New Mexico’s 30-day session is built for budgets and urgency, not energy policy. That reality shaped everything this year. Some of the Governor’s most ambitious energy and climate priorities ran into the Senate’s limits, and most proposals didn’t advance far enough to produce anything beyond session. At the same time, this session still surfaced and sharpened the core issues that will define the next round of debates: grid reliability, rate impacts, and how the state will plan for growing electricity demands from large loads. Those conversations didn’t translate into legislative action this year, but they did clarify issues and set up the next set of policy fights.
If you zoom out, the session reveals the underlying tensions: New Mexico is facing real pressure to try to grow its economy, protect affordability, and respond to climate impacts that people can feel. Decision-makers agree that those pressures are real, but there was little alignment this session on how to address these issues together. The interim is where the real work must happen.
Missed opportunities and unfinished work for reliability and affordability
The core of Advanced Energy United’s work this session focused on modernizing the grid and lowering costs for New Mexicans.
The New Mexico GRID Act (HB 311) would have established a framework for virtual power plants (VPPs), requiring electric utilities to develop VPP programs with transparent, open-access tariffs, clear compensation guardrails, and protections for consumer choice.
Tens of thousands of New Mexicans are already investing in distributed energy resources (DERs) such as home batteries, smart thermostats, rooftop solar, and EV chargers. These resources can be pooled together to reduce or shift electricity use, or supply additional power, when demand is high. HB 311 would have created a structure to do this, reducing strain on the system and helping to avoid building expensive new infrastructure.
Without a clear VPP framework, New Mexico risks relying more heavily on costly, outdated infrastructure, rather than leveraging the flexible resources already in New Mexico homes and businesses to support a more reliable and affordable grid.
Why this bill, and many others, stalled
The session’s political and structural pressures help explain why many bills did not advance to the Governor’s desk.
The failure of SB 18, the Clear Horizons Act, underscored how quickly ambitious proposals can be reframed as “cost risks” in such a short session. SB 18 would have codified statewide emissions targets into law. It failed on the Senate floor, with seven Democrats joining Republicans to vote it down stating that it was an “impossible mandate” and a direct threat to New Mexico’s economy.
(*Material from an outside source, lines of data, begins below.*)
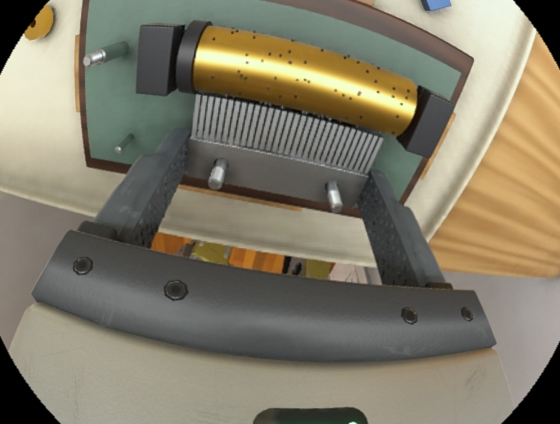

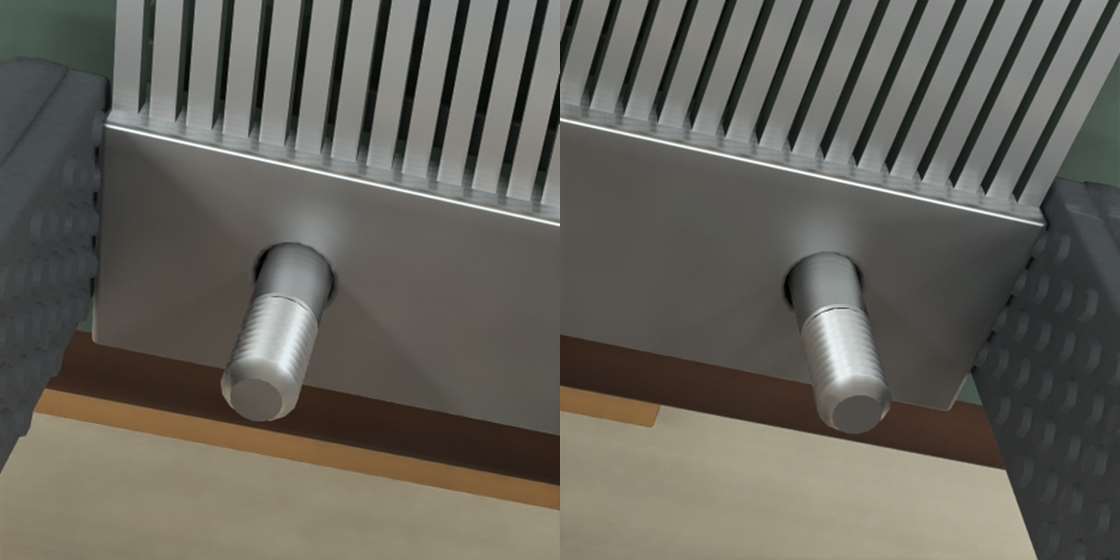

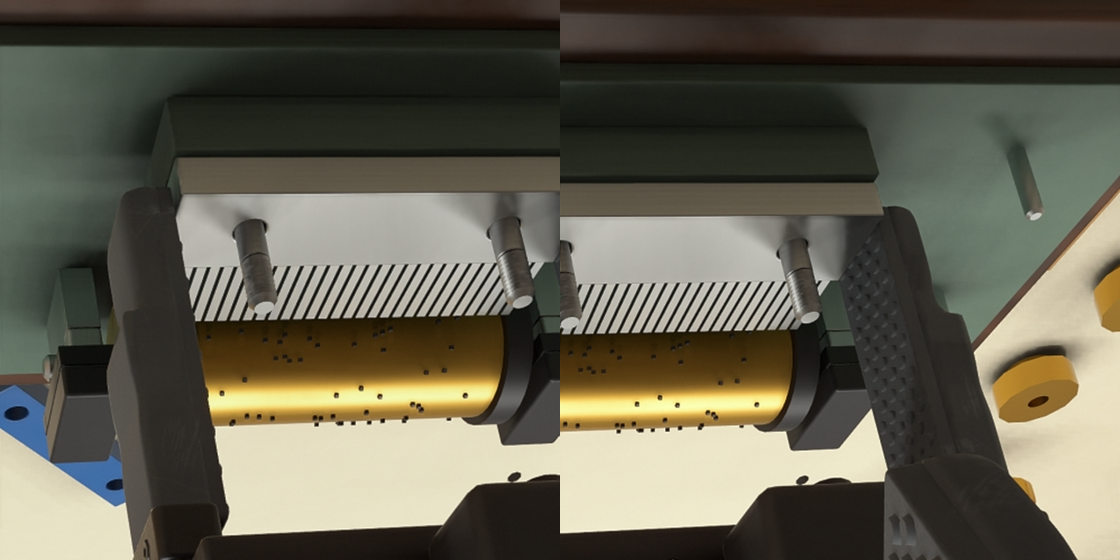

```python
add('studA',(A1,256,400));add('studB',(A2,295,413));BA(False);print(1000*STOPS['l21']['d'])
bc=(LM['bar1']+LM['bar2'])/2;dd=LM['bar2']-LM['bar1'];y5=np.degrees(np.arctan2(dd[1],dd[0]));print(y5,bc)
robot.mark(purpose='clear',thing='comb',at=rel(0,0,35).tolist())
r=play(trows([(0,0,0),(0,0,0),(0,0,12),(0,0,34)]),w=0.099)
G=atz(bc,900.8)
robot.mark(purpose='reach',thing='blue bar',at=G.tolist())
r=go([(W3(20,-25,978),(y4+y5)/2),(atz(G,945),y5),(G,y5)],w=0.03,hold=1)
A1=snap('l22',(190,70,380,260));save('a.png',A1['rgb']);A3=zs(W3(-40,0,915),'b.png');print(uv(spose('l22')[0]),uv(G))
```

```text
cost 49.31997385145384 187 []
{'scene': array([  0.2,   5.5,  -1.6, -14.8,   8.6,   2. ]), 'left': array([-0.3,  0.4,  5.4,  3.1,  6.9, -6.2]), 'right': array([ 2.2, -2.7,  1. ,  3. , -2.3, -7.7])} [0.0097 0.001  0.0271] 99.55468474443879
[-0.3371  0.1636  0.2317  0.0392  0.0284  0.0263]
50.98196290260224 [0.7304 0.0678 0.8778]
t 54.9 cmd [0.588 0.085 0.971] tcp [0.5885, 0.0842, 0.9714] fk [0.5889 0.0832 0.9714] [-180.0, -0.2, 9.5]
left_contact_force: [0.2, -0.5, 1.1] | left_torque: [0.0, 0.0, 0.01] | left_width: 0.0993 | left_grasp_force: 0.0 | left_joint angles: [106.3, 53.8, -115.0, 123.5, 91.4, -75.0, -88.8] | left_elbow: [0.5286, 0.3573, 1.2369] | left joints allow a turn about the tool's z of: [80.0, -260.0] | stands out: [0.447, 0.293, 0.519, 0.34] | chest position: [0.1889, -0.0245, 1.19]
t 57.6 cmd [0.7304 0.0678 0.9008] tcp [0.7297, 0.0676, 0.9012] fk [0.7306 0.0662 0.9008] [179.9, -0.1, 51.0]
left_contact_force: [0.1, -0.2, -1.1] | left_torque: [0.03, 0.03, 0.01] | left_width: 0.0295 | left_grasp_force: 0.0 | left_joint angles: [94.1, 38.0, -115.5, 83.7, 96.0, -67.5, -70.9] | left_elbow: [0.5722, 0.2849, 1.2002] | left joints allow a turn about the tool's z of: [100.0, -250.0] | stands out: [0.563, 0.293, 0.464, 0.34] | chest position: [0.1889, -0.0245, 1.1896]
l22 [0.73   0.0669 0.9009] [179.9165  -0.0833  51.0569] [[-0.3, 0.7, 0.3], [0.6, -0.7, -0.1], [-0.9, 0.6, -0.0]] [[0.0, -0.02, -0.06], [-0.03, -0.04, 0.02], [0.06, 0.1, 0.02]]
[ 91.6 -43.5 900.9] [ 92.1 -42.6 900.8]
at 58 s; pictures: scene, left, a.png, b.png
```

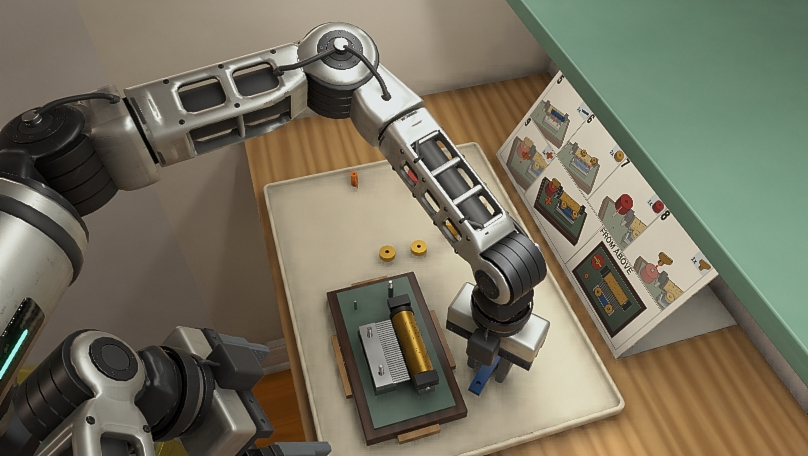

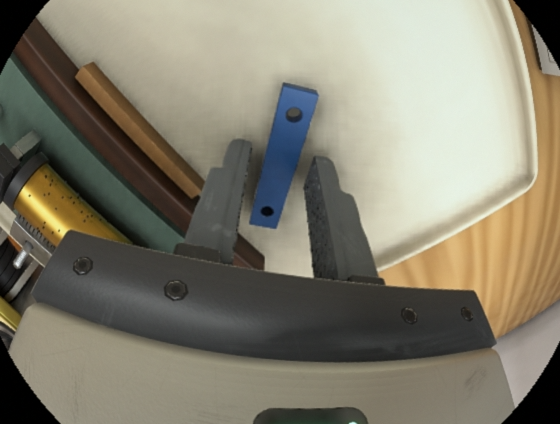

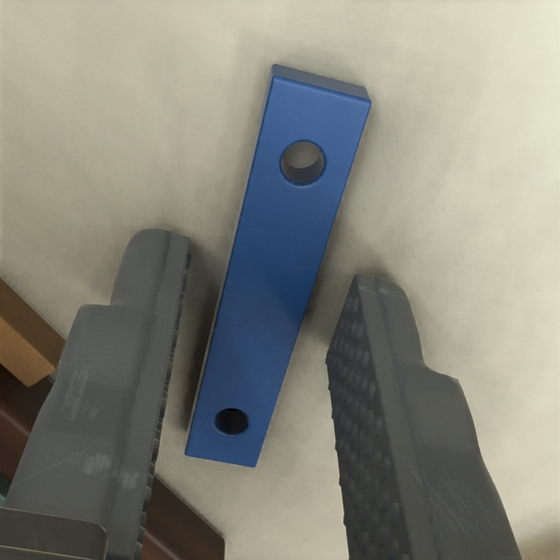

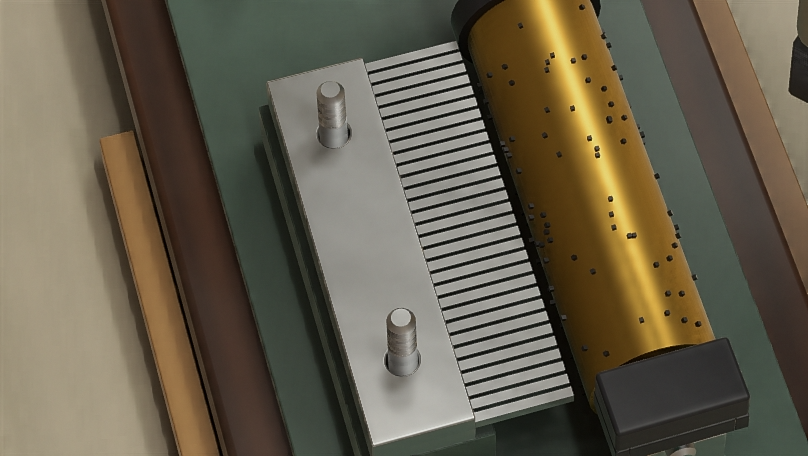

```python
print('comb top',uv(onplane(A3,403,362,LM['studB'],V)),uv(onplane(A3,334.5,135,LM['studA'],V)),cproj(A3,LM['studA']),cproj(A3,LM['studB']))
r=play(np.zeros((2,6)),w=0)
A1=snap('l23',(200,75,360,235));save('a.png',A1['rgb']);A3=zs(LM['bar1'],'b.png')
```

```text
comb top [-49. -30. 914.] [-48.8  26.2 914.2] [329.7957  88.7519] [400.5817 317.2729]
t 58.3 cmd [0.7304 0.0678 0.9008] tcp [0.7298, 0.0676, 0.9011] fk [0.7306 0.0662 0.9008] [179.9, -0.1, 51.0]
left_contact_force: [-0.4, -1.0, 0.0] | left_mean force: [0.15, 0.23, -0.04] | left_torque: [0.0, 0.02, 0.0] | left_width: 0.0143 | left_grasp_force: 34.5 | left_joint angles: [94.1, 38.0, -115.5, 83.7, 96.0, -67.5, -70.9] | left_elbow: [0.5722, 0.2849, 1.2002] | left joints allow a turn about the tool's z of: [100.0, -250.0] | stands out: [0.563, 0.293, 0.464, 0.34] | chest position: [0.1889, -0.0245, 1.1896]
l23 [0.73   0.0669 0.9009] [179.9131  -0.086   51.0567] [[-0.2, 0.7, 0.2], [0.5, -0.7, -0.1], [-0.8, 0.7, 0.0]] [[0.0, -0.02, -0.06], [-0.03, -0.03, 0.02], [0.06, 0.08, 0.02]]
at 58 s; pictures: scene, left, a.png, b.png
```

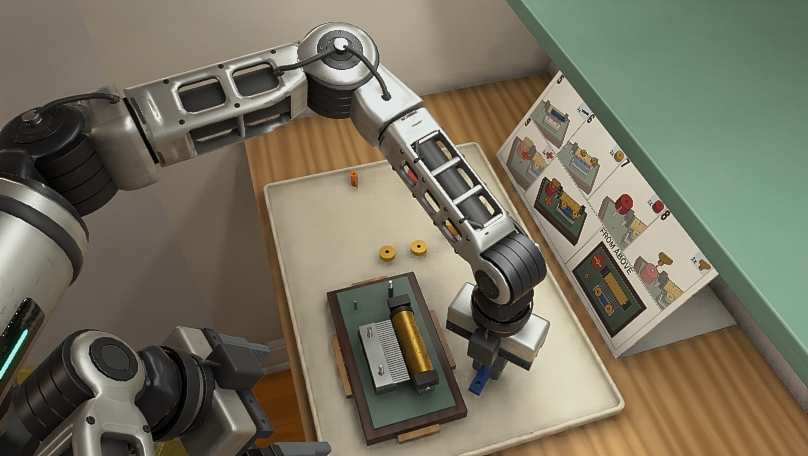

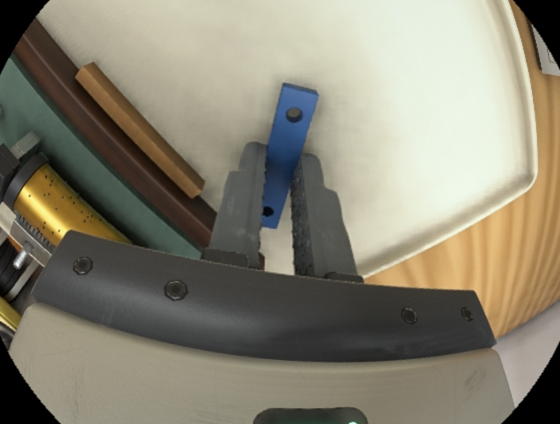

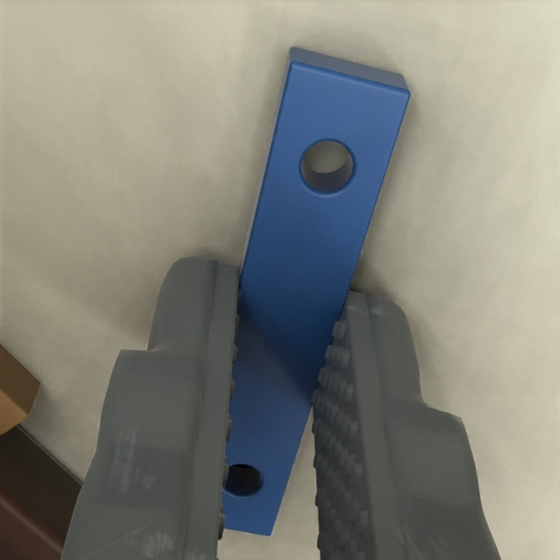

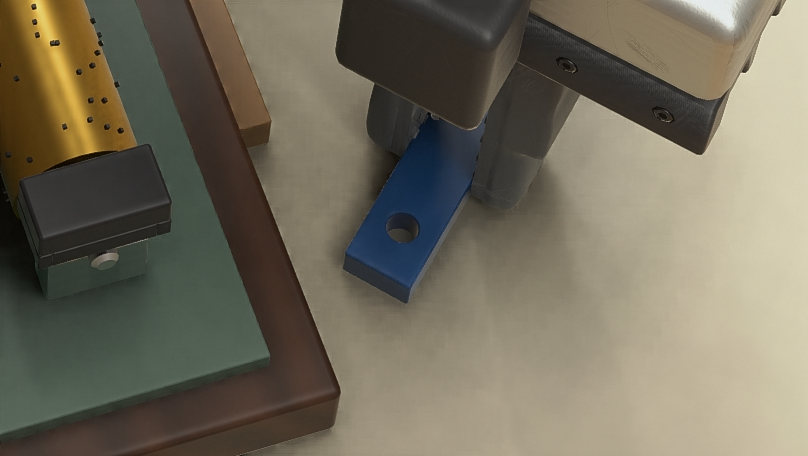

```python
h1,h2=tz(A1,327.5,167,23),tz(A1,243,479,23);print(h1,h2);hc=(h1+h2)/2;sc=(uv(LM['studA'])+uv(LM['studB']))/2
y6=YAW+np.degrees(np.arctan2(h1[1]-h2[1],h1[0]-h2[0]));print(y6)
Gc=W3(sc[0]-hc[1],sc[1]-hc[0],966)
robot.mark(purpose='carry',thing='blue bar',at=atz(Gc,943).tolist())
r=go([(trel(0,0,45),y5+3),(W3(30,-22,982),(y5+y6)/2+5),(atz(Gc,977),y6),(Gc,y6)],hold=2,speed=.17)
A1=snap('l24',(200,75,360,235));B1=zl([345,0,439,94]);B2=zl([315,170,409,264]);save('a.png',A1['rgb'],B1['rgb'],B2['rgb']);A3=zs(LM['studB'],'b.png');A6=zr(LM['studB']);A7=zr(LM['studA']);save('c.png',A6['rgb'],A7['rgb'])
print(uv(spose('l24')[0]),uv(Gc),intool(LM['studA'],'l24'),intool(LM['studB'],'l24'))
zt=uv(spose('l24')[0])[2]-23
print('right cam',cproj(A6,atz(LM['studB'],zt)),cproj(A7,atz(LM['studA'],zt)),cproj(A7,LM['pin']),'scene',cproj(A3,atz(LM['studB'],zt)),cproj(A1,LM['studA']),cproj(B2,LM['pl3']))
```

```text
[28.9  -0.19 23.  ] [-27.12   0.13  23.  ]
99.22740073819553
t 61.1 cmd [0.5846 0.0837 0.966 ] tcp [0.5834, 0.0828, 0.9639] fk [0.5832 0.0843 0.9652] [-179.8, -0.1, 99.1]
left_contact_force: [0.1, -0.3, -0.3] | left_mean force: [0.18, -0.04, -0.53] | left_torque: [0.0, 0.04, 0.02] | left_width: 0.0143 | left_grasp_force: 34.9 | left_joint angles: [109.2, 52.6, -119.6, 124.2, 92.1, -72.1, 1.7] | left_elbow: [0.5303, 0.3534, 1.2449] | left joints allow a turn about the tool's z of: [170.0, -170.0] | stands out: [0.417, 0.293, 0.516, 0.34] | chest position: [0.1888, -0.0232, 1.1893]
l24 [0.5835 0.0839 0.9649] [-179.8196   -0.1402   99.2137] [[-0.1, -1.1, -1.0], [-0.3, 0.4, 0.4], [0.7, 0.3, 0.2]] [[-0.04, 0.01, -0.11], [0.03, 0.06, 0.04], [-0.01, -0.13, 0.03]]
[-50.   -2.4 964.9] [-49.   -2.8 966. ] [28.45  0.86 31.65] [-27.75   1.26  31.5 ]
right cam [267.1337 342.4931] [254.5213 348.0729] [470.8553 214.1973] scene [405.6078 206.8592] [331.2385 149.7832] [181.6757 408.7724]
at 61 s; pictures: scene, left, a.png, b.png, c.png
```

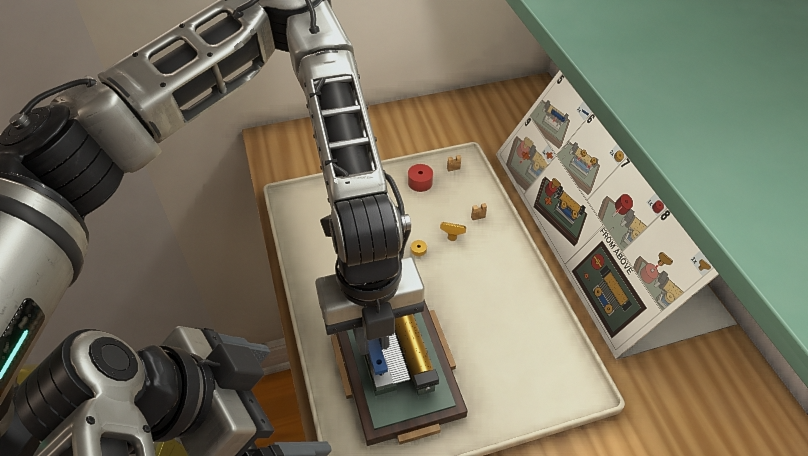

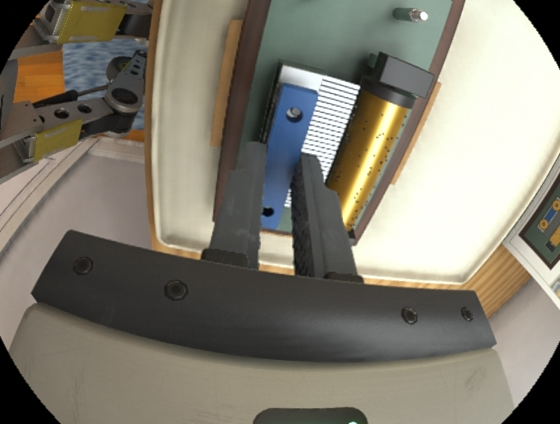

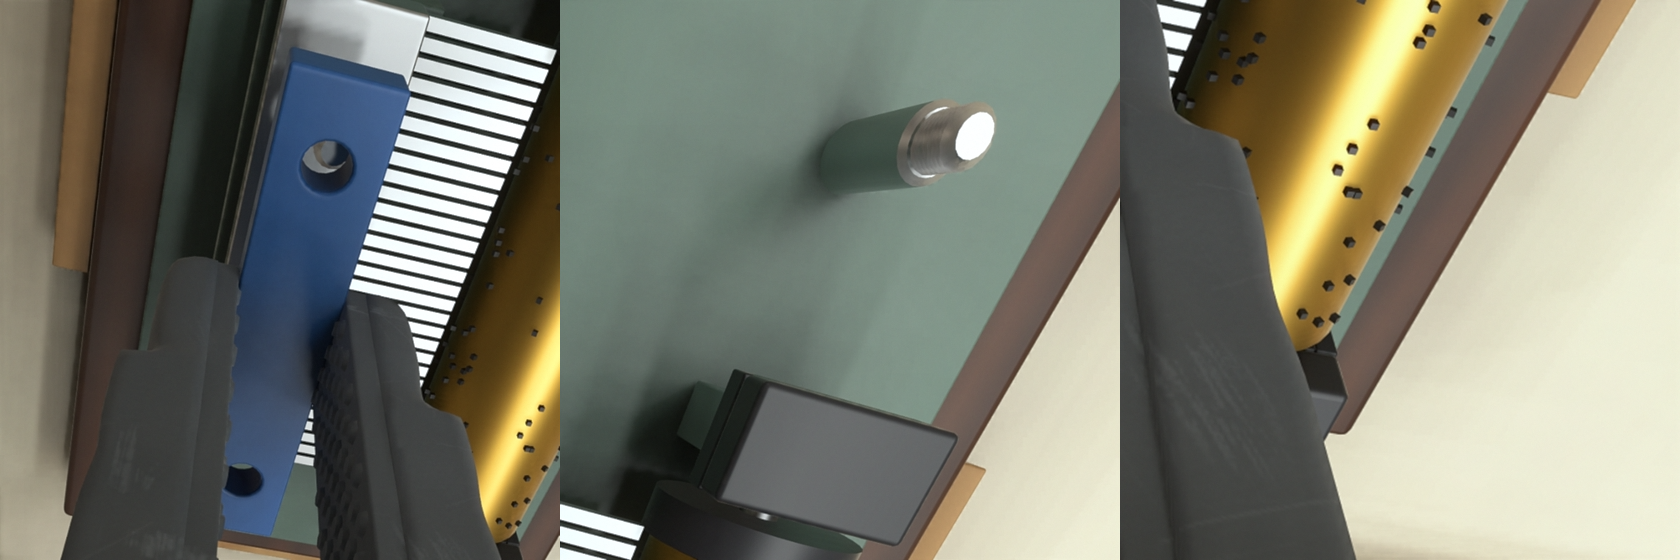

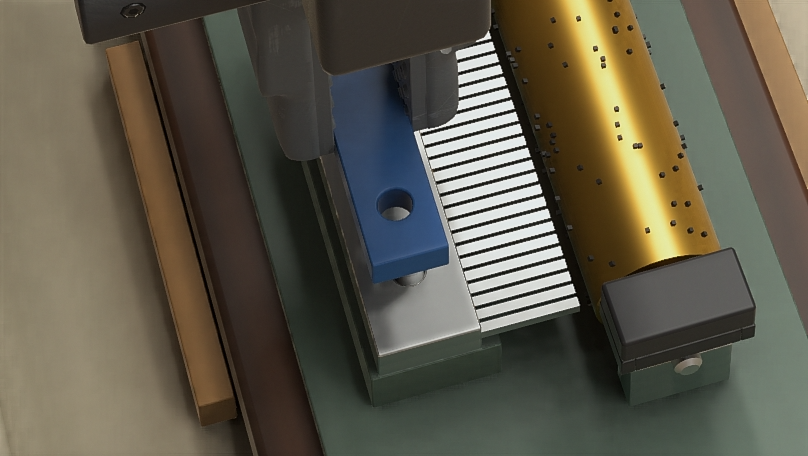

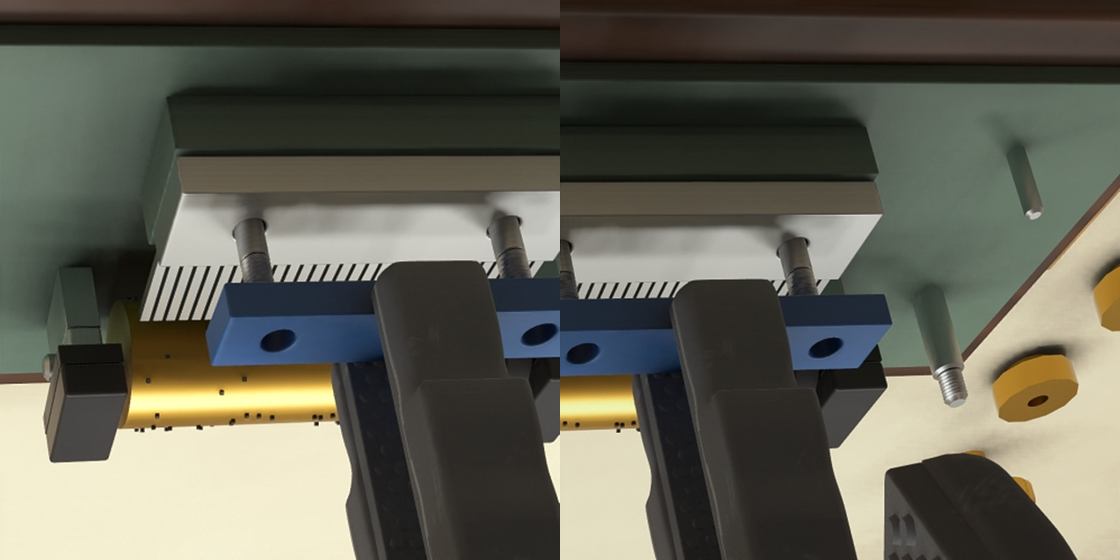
At the same time, New Mexico’s rapidly growing electricity demand, driven by data centers and other large electricity users, is creating urgency about where power will come from, how quickly it can be delivered, and who pays when new infrastructure gets built. SB 235, the Microgrid Oversight Act, highlighted how contentious “growth pays for growth” questions can get and why guardrails around large-load self-supply proposals matter. While we did not support SB 235 as drafted, the debate it triggered still surfaced a real underlying challenge for state lawmakers: managing large load growth without shifting costs or risks onto other customers.
The failure of these bills creates a new challenge for New Mexico lawmakers. The state must find practical solutions that protect energy reliability and affordability while avoiding long-term costs.
The work ahead
New Mexico’s 30-day session highlighted both the opportunities and constraints of a compressed legislative calendar, but the challenges this legislative session faced are not going away.
This next interim session is where things must get done. In the coming months, our focus will be on advancing practical solutions that leverage lower-cost consumer technologies to support the grid and reduce costs, as well as examining how homes and businesses can reduce peak demand and lower costs through smarter building electrification and load management strategies. HB 311 provides a good starting point for this work, even if it didn’t fully advance this session.
New Mexicans deserve a grid strategy that’s built around cost control and reliability first, using flexibility and smarter planning to avoid overbuilding the most expensive options. We will continue working with policymakers, tighten our coalition, sharpen the proof points, and make sure the next run is built for the actual rules of the game in Santa Fe.